Таня отчаянно затрясла.

– Я не смогу, я, все равно, расскажу. Я не смогу… чтобы ты в тюрьме… из-за меня.

– Таня, – подойдя к дочери, Наталья положила руки ей на плечи, – ты никогда меня не слушалась, послушай хоть сейчас, ведь я твоя мать. Думаешь, мне будет легче, если в тюрьме окажешься ты, а не я? Мне не будет легче, мне будет только хуже. К тому же, я, может быть, что-нибудь смогу придумать – может быть, мне дадут условно, так тоже бывает. Но только, если ты не будешь мне мешать, поняла?

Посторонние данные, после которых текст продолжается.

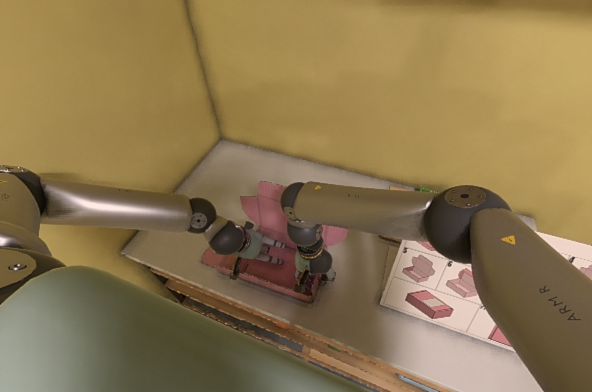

Наталья старалась убедить дочь и сама в этот момент верила в то, что говорила. Таня подняла голову и, встретившись с взглядом с матерью, кивнула:

– Да, мама, я поняла.

– Ты сейчас пойдешь и ляжешь в кровать, да?

– Хорошо. А ты? Ты пойдешь и скажешь папе, что ты… что ты…

– Я пойду в дом Рустэма Гаджиева и все ему расскажу. Ему первому. Пусть он сам решает, что делать дальше – Ильдерим был его сыном. Но только попозже, незачем будить его посреди ночи – все равно, уже ничего не изменишь. Иди, скоро начнет светать. Иди одна.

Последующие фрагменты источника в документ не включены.